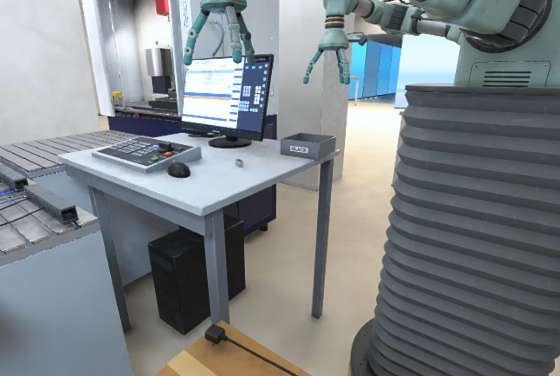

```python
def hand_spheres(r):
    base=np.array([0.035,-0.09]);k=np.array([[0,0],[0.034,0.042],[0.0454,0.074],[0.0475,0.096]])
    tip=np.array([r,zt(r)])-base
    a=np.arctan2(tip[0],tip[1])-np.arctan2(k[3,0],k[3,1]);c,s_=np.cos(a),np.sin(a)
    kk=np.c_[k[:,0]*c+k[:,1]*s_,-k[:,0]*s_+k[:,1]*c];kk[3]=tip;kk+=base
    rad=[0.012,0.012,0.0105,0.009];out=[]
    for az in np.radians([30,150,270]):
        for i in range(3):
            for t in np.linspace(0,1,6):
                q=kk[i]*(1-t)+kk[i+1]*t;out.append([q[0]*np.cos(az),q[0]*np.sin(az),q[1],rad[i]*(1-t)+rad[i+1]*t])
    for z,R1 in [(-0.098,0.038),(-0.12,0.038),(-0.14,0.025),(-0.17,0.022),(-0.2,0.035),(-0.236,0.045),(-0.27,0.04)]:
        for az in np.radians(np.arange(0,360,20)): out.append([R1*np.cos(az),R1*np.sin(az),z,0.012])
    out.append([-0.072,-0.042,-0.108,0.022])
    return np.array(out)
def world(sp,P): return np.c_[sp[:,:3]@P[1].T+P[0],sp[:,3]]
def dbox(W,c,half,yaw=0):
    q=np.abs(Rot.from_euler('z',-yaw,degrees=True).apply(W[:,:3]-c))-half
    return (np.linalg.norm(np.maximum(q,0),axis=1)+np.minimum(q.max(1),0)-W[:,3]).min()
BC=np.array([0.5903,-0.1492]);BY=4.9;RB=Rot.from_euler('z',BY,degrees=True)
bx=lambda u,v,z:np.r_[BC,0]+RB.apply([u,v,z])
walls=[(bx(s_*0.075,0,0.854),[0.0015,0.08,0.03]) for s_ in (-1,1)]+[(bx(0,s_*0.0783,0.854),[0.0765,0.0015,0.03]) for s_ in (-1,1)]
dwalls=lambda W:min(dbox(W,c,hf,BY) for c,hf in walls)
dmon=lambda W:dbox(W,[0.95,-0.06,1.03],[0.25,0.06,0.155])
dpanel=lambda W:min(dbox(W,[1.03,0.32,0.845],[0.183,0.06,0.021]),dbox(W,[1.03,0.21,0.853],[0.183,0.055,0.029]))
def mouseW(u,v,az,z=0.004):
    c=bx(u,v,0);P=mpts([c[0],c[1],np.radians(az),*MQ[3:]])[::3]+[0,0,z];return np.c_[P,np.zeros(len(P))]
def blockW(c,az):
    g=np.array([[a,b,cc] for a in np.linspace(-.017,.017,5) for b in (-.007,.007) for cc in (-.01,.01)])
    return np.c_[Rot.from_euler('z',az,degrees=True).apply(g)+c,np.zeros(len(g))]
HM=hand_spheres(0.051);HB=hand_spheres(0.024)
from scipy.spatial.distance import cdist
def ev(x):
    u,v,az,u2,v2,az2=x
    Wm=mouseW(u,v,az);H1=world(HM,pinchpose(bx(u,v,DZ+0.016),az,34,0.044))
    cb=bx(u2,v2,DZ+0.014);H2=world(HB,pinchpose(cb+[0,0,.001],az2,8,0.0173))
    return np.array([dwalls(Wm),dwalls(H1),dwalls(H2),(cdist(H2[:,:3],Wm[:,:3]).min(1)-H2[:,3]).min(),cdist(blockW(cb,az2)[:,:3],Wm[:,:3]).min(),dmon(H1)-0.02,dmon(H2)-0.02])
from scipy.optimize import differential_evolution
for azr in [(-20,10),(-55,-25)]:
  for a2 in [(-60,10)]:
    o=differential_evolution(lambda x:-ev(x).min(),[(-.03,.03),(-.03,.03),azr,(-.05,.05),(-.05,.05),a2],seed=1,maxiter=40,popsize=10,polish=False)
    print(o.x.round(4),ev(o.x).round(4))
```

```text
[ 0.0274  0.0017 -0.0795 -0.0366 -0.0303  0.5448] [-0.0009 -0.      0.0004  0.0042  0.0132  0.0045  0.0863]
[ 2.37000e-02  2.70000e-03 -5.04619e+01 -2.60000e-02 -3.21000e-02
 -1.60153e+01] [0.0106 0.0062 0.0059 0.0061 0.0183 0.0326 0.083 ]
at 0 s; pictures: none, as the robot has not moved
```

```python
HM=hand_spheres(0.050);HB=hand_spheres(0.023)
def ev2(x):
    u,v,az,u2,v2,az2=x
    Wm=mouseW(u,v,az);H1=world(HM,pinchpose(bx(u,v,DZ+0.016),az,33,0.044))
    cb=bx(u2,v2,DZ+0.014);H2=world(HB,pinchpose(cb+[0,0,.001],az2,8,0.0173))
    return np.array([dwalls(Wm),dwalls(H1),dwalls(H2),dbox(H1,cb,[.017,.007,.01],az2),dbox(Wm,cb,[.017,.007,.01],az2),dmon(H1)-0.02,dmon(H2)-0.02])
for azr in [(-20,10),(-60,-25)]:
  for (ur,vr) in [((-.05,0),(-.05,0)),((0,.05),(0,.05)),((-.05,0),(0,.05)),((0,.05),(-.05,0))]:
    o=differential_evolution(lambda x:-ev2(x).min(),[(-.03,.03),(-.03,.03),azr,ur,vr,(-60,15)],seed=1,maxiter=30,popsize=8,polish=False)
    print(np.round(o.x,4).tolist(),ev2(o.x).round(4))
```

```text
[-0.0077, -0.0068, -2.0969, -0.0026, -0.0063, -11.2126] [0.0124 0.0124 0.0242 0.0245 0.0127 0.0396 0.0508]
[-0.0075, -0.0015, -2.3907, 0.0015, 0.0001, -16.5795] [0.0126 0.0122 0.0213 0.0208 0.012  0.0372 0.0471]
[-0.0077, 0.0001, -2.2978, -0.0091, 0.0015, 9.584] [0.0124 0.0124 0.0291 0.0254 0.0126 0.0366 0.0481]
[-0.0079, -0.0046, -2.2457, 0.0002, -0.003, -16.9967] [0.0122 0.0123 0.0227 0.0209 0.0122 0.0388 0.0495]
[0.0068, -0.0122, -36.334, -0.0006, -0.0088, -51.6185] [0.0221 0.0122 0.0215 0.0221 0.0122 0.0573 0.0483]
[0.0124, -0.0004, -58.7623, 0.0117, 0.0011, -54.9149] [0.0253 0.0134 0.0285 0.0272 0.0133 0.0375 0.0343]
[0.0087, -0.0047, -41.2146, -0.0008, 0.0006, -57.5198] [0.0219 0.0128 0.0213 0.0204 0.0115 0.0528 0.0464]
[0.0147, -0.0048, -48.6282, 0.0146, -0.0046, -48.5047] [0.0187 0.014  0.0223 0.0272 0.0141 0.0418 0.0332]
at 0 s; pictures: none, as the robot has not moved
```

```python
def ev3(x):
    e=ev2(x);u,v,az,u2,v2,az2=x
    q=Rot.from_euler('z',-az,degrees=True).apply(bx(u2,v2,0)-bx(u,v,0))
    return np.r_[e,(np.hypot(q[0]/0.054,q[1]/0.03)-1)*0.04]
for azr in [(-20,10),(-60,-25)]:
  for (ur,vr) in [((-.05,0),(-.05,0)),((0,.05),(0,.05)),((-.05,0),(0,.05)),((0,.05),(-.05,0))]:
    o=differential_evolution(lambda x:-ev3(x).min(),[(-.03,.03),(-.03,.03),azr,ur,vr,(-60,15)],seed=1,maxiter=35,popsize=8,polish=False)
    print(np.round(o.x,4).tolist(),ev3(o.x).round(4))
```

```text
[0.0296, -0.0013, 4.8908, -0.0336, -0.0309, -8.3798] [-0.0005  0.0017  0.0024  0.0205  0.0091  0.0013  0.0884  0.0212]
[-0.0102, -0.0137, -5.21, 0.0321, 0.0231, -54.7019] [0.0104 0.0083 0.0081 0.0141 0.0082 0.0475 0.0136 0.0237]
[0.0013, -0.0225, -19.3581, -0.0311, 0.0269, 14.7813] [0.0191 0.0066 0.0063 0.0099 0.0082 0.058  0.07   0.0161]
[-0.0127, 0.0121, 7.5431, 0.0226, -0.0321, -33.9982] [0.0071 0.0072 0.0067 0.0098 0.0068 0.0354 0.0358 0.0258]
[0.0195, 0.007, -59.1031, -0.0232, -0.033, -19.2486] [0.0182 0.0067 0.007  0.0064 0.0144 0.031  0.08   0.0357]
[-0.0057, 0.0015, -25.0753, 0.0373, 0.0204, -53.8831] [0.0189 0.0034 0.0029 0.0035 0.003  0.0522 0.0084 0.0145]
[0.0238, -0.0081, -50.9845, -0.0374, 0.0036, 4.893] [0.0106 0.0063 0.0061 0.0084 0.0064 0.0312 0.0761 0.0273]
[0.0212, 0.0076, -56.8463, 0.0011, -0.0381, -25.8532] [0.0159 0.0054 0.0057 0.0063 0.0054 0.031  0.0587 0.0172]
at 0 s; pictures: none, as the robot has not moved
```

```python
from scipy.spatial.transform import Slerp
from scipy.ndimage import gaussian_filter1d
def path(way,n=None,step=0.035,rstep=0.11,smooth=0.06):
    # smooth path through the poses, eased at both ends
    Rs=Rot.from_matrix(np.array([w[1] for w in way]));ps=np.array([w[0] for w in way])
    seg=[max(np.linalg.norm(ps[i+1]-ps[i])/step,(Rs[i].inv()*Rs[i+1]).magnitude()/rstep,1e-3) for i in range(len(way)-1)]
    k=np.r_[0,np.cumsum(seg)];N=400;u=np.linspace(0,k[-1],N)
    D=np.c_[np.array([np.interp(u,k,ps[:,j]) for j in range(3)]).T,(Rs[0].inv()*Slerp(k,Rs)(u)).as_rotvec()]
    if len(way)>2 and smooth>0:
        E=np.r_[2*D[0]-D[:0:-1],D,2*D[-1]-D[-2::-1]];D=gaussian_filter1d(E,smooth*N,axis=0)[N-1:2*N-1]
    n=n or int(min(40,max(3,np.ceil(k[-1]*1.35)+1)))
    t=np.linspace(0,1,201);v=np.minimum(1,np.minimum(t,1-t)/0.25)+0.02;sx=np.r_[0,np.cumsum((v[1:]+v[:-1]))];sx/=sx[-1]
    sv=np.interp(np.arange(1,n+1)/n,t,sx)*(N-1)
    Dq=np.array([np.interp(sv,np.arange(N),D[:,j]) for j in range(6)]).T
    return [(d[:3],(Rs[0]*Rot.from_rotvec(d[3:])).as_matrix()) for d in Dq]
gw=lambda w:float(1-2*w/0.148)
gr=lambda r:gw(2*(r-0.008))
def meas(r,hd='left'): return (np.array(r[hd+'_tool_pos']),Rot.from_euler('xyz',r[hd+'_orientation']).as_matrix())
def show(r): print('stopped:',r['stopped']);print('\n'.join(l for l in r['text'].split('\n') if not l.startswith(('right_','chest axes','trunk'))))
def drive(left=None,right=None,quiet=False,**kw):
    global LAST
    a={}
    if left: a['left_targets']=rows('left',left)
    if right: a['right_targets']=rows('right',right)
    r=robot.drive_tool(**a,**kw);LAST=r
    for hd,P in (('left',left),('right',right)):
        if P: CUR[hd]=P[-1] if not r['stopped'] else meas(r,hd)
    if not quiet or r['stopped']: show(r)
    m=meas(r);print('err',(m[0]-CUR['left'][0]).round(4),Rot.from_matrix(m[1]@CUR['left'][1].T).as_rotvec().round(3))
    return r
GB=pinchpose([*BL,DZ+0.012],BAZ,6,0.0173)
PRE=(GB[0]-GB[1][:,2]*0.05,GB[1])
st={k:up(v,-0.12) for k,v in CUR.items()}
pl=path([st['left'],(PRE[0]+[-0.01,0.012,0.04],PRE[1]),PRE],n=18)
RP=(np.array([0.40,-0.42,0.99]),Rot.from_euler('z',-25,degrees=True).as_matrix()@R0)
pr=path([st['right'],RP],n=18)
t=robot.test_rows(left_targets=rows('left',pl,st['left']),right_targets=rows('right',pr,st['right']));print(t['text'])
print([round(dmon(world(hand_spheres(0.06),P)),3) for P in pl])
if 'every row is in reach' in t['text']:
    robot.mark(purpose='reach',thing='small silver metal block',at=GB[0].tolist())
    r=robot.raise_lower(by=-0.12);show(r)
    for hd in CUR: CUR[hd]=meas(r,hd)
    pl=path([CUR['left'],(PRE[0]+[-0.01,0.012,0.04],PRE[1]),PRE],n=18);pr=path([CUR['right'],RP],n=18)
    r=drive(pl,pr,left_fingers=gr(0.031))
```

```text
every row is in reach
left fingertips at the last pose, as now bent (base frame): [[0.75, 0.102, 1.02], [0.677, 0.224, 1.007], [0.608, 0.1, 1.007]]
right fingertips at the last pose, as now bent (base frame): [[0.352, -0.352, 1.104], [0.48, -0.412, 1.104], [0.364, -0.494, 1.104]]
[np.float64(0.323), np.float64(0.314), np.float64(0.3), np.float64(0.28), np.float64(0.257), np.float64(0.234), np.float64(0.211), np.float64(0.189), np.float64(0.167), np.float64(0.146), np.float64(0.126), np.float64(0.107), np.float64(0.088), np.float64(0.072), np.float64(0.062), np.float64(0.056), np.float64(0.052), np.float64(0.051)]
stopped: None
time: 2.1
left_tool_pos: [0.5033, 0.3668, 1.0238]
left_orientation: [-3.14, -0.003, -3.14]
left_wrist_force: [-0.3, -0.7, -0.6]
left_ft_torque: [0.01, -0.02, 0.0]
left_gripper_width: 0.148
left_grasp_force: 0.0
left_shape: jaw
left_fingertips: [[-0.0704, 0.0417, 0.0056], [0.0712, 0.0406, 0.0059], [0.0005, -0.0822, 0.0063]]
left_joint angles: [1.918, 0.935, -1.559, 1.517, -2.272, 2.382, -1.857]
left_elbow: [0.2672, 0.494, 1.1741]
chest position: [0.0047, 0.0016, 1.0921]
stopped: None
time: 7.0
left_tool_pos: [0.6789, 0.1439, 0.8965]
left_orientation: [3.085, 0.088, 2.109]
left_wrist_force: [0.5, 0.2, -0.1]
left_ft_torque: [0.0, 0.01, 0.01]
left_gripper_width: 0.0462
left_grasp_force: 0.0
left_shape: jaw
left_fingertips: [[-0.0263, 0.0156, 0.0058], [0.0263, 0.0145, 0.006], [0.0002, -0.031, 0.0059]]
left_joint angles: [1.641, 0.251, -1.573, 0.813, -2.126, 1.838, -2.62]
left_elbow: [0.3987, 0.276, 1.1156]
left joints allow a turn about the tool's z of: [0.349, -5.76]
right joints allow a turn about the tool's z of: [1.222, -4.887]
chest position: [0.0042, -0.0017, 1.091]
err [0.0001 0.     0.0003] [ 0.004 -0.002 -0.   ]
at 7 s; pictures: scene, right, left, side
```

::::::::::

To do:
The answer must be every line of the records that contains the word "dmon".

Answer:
dmon=lambda W:dbox(W,[0.95,-0.06,1.03],[0.25,0.06,0.155])
    return np.array([dwalls(Wm),dwalls(H1),dwalls(H2),(cdist(H2[:,:3],Wm[:,:3]).min(1)-H2[:,3]).min(),cdist(blockW(cb,az2)[:,:3],Wm[:,:3]).min(),dmon(H1)-0.02,dmon(H2)-0.02])
    return np.array([dwalls(Wm),dwalls(H1),dwalls(H2),dbox(H1,cb,[.017,.007,.01],az2),dbox(Wm,cb,[.017,.007,.01],az2),dmon(H1)-0.02,dmon(H2)-0.02])
print([round(dmon(world(hand_spheres(0.06),P)),3) for P in pl])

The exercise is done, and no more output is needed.